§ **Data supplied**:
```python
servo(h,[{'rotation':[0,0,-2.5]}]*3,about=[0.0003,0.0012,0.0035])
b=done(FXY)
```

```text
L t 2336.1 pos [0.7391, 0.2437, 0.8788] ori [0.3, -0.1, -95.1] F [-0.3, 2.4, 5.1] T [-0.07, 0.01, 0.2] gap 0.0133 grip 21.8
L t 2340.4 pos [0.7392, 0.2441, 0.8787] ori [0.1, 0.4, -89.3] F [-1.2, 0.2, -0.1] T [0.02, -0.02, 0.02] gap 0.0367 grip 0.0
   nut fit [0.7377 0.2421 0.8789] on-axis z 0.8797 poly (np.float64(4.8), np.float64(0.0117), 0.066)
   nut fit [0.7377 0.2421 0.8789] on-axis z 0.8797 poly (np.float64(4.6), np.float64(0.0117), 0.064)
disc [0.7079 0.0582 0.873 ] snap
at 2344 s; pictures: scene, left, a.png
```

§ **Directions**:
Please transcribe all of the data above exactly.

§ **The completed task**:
```python
servo(h,[{'rotation':[0,0,-2.5]}]*3,about=[0.0003,0.0012,0.0035])
b=done(FXY)
```

```text
L t 2336.1 pos [0.7391, 0.2437, 0.8788] ori [0.3, -0.1, -95.1] F [-0.3, 2.4, 5.1] T [-0.07, 0.01, 0.2] gap 0.0133 grip 21.8
L t 2340.4 pos [0.7392, 0.2441, 0.8787] ori [0.1, 0.4, -89.3] F [-1.2, 0.2, -0.1] T [0.02, -0.02, 0.02] gap 0.0367 grip 0.0
   nut fit [0.7377 0.2421 0.8789] on-axis z 0.8797 poly (np.float64(4.8), np.float64(0.0117), 0.066)
   nut fit [0.7377 0.2421 0.8789] on-axis z 0.8797 poly (np.float64(4.6), np.float64(0.0117), 0.064)
disc [0.7079 0.0582 0.873 ] snap
at 2344 s; pictures: scene, left, a.png
```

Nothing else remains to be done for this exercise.